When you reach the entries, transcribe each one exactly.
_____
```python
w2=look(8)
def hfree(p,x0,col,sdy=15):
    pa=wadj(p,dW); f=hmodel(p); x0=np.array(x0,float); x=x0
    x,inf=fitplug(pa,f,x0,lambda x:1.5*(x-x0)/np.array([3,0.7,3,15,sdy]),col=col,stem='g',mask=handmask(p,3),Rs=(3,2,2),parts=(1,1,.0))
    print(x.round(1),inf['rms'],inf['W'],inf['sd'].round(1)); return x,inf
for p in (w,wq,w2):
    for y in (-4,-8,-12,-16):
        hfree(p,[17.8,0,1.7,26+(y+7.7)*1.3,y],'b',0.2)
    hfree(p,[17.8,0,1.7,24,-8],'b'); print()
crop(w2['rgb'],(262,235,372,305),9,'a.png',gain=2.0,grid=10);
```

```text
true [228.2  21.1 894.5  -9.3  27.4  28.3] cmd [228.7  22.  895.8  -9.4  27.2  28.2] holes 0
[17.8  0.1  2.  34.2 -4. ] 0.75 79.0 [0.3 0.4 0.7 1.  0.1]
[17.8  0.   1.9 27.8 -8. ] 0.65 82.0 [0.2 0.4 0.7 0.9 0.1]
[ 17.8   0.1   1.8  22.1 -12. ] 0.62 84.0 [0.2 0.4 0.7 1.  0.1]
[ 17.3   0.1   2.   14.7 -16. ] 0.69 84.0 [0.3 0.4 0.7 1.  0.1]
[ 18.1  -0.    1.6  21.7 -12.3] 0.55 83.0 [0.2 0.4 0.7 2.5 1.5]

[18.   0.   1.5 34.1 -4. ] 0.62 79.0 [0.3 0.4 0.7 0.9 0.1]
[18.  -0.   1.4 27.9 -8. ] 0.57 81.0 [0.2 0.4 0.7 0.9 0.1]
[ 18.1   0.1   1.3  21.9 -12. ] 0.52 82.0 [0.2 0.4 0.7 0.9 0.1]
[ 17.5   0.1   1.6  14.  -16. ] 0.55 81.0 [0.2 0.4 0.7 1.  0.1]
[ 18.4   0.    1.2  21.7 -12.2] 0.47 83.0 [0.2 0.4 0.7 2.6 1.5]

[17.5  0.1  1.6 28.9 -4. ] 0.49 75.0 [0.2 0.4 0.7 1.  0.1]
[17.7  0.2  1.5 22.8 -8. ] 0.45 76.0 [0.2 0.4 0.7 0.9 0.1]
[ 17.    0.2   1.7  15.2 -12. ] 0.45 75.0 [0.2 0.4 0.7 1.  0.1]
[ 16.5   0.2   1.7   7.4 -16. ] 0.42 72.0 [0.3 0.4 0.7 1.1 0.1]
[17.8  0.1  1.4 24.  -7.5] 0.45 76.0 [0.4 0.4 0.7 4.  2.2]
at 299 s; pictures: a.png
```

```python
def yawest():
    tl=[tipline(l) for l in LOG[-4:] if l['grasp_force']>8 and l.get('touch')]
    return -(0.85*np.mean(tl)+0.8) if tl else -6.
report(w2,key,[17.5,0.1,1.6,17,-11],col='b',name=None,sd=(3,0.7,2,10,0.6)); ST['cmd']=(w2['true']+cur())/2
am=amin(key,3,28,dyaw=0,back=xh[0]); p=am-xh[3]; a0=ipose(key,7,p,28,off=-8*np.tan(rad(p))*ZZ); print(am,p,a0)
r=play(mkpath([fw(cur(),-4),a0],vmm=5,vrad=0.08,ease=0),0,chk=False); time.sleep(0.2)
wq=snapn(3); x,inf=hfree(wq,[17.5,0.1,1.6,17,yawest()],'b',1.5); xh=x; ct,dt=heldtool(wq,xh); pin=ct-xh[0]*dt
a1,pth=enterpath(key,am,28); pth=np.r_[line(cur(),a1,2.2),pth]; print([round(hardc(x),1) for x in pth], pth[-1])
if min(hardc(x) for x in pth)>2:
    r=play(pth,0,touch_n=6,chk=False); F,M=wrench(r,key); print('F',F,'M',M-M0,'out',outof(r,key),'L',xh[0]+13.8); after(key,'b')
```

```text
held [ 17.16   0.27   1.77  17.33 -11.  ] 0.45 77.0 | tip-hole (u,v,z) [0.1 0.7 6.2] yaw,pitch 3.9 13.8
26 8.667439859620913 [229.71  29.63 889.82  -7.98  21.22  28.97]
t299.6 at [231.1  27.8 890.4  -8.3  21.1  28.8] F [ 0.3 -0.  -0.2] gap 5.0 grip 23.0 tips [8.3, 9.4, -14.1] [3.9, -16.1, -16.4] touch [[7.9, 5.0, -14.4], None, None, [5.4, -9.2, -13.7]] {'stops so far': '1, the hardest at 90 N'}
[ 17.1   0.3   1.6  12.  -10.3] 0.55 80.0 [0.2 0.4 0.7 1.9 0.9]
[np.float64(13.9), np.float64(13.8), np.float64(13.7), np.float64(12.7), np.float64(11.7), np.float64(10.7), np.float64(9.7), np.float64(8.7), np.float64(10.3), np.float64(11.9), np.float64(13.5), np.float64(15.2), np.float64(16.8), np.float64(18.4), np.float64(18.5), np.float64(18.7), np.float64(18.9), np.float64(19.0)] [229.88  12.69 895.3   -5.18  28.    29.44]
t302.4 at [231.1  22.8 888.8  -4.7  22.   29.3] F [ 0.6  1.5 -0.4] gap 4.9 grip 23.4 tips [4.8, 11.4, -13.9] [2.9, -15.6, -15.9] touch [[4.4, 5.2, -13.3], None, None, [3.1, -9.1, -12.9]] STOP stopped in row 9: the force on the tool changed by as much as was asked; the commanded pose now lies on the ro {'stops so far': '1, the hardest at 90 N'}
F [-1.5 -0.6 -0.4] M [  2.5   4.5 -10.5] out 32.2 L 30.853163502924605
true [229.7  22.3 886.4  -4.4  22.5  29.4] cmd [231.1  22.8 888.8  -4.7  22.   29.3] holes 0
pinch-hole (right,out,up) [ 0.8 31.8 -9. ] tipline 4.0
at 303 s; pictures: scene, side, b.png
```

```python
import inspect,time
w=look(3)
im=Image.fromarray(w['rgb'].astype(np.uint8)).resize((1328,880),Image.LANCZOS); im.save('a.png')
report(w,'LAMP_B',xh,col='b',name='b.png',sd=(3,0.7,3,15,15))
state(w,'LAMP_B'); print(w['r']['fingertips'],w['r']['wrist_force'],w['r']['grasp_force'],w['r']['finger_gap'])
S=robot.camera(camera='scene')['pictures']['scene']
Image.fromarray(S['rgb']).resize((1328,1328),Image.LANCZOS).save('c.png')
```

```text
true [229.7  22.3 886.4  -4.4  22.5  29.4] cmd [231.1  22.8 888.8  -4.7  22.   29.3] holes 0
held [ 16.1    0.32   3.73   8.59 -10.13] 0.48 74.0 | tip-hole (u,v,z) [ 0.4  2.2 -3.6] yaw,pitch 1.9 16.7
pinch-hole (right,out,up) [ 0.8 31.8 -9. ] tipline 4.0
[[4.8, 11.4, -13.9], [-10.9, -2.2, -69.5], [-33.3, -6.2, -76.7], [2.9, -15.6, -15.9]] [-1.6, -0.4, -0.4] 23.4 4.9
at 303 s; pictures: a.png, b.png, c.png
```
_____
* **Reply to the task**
```python
w2=look(8)
def hfree(p,x0,col,sdy=15):
    pa=wadj(p,dW); f=hmodel(p); x0=np.array(x0,float); x=x0
    x,inf=fitplug(pa,f,x0,lambda x:1.5*(x-x0)/np.array([3,0.7,3,15,sdy]),col=col,stem='g',mask=handmask(p,3),Rs=(3,2,2),parts=(1,1,.0))
    print(x.round(1),inf['rms'],inf['W'],inf['sd'].round(1)); return x,inf
for p in (w,wq,w2):
    for y in (-4,-8,-12,-16):
        hfree(p,[17.8,0,1.7,26+(y+7.7)*1.3,y],'b',0.2)
    hfree(p,[17.8,0,1.7,24,-8],'b'); print()
crop(w2['rgb'],(262,235,372,305),9,'a.png',gain=2.0,grid=10);
```

```text
true [228.2  21.1 894.5  -9.3  27.4  28.3] cmd [228.7  22.  895.8  -9.4  27.2  28.2] holes 0
[17.8  0.1  2.  34.2 -4. ] 0.75 79.0 [0.3 0.4 0.7 1.  0.1]
[17.8  0.   1.9 27.8 -8. ] 0.65 82.0 [0.2 0.4 0.7 0.9 0.1]
[ 17.8   0.1   1.8  22.1 -12. ] 0.62 84.0 [0.2 0.4 0.7 1.  0.1]
[ 17.3   0.1   2.   14.7 -16. ] 0.69 84.0 [0.3 0.4 0.7 1.  0.1]
[ 18.1  -0.    1.6  21.7 -12.3] 0.55 83.0 [0.2 0.4 0.7 2.5 1.5]

[18.   0.   1.5 34.1 -4. ] 0.62 79.0 [0.3 0.4 0.7 0.9 0.1]
[18.  -0.   1.4 27.9 -8. ] 0.57 81.0 [0.2 0.4 0.7 0.9 0.1]
[ 18.1   0.1   1.3  21.9 -12. ] 0.52 82.0 [0.2 0.4 0.7 0.9 0.1]
[ 17.5   0.1   1.6  14.  -16. ] 0.55 81.0 [0.2 0.4 0.7 1.  0.1]
[ 18.4   0.    1.2  21.7 -12.2] 0.47 83.0 [0.2 0.4 0.7 2.6 1.5]

[17.5  0.1  1.6 28.9 -4. ] 0.49 75.0 [0.2 0.4 0.7 1.  0.1]
[17.7  0.2  1.5 22.8 -8. ] 0.45 76.0 [0.2 0.4 0.7 0.9 0.1]
[ 17.    0.2   1.7  15.2 -12. ] 0.45 75.0 [0.2 0.4 0.7 1.  0.1]
[ 16.5   0.2   1.7   7.4 -16. ] 0.42 72.0 [0.3 0.4 0.7 1.1 0.1]
[17.8  0.1  1.4 24.  -7.5] 0.45 76.0 [0.4 0.4 0.7 4.  2.2]
at 299 s; pictures: a.png
```

```python
def yawest():
    tl=[tipline(l) for l in LOG[-4:] if l['grasp_force']>8 and l.get('touch')]
    return -(0.85*np.mean(tl)+0.8) if tl else -6.
report(w2,key,[17.5,0.1,1.6,17,-11],col='b',name=None,sd=(3,0.7,2,10,0.6)); ST['cmd']=(w2['true']+cur())/2
am=amin(key,3,28,dyaw=0,back=xh[0]); p=am-xh[3]; a0=ipose(key,7,p,28,off=-8*np.tan(rad(p))*ZZ); print(am,p,a0)
r=play(mkpath([fw(cur(),-4),a0],vmm=5,vrad=0.08,ease=0),0,chk=False); time.sleep(0.2)
wq=snapn(3); x,inf=hfree(wq,[17.5,0.1,1.6,17,yawest()],'b',1.5); xh=x; ct,dt=heldtool(wq,xh); pin=ct-xh[0]*dt
a1,pth=enterpath(key,am,28); pth=np.r_[line(cur(),a1,2.2),pth]; print([round(hardc(x),1) for x in pth], pth[-1])
if min(hardc(x) for x in pth)>2:
    r=play(pth,0,touch_n=6,chk=False); F,M=wrench(r,key); print('F',F,'M',M-M0,'out',outof(r,key),'L',xh[0]+13.8); after(key,'b')
```

```text
held [ 17.16   0.27   1.77  17.33 -11.  ] 0.45 77.0 | tip-hole (u,v,z) [0.1 0.7 6.2] yaw,pitch 3.9 13.8
26 8.667439859620913 [229.71  29.63 889.82  -7.98  21.22  28.97]
t299.6 at [231.1  27.8 890.4  -8.3  21.1  28.8] F [ 0.3 -0.  -0.2] gap 5.0 grip 23.0 tips [8.3, 9.4, -14.1] [3.9, -16.1, -16.4] touch [[7.9, 5.0, -14.4], None, None, [5.4, -9.2, -13.7]] {'stops so far': '1, the hardest at 90 N'}
[ 17.1   0.3   1.6  12.  -10.3] 0.55 80.0 [0.2 0.4 0.7 1.9 0.9]
[np.float64(13.9), np.float64(13.8), np.float64(13.7), np.float64(12.7), np.float64(11.7), np.float64(10.7), np.float64(9.7), np.float64(8.7), np.float64(10.3), np.float64(11.9), np.float64(13.5), np.float64(15.2), np.float64(16.8), np.float64(18.4), np.float64(18.5), np.float64(18.7), np.float64(18.9), np.float64(19.0)] [229.88  12.69 895.3   -5.18  28.    29.44]
t302.4 at [231.1  22.8 888.8  -4.7  22.   29.3] F [ 0.6  1.5 -0.4] gap 4.9 grip 23.4 tips [4.8, 11.4, -13.9] [2.9, -15.6, -15.9] touch [[4.4, 5.2, -13.3], None, None, [3.1, -9.1, -12.9]] STOP stopped in row 9: the force on the tool changed by as much as was asked; the commanded pose now lies on the ro {'stops so far': '1, the hardest at 90 N'}
F [-1.5 -0.6 -0.4] M [  2.5   4.5 -10.5] out 32.2 L 30.853163502924605
true [229.7  22.3 886.4  -4.4  22.5  29.4] cmd [231.1  22.8 888.8  -4.7  22.   29.3] holes 0
pinch-hole (right,out,up) [ 0.8 31.8 -9. ] tipline 4.0
at 303 s; pictures: scene, side, b.png
```

```python
import inspect,time
w=look(3)
im=Image.fromarray(w['rgb'].astype(np.uint8)).resize((1328,880),Image.LANCZOS); im.save('a.png')
report(w,'LAMP_B',xh,col='b',name='b.png',sd=(3,0.7,3,15,15))
state(w,'LAMP_B'); print(w['r']['fingertips'],w['r']['wrist_force'],w['r']['grasp_force'],w['r']['finger_gap'])
S=robot.camera(camera='scene')['pictures']['scene']
Image.fromarray(S['rgb']).resize((1328,1328),Image.LANCZOS).save('c.png')
```

```text
true [229.7  22.3 886.4  -4.4  22.5  29.4] cmd [231.1  22.8 888.8  -4.7  22.   29.3] holes 0
held [ 16.1    0.32   3.73   8.59 -10.13] 0.48 74.0 | tip-hole (u,v,z) [ 0.4  2.2 -3.6] yaw,pitch 1.9 16.7
pinch-hole (right,out,up) [ 0.8 31.8 -9. ] tipline 4.0
[[4.8, 11.4, -13.9], [-10.9, -2.2, -69.5], [-33.3, -6.2, -76.7], [2.9, -15.6, -15.9]] [-1.6, -0.4, -0.4] 23.4 4.9
at 303 s; pictures: a.png, b.png, c.png
```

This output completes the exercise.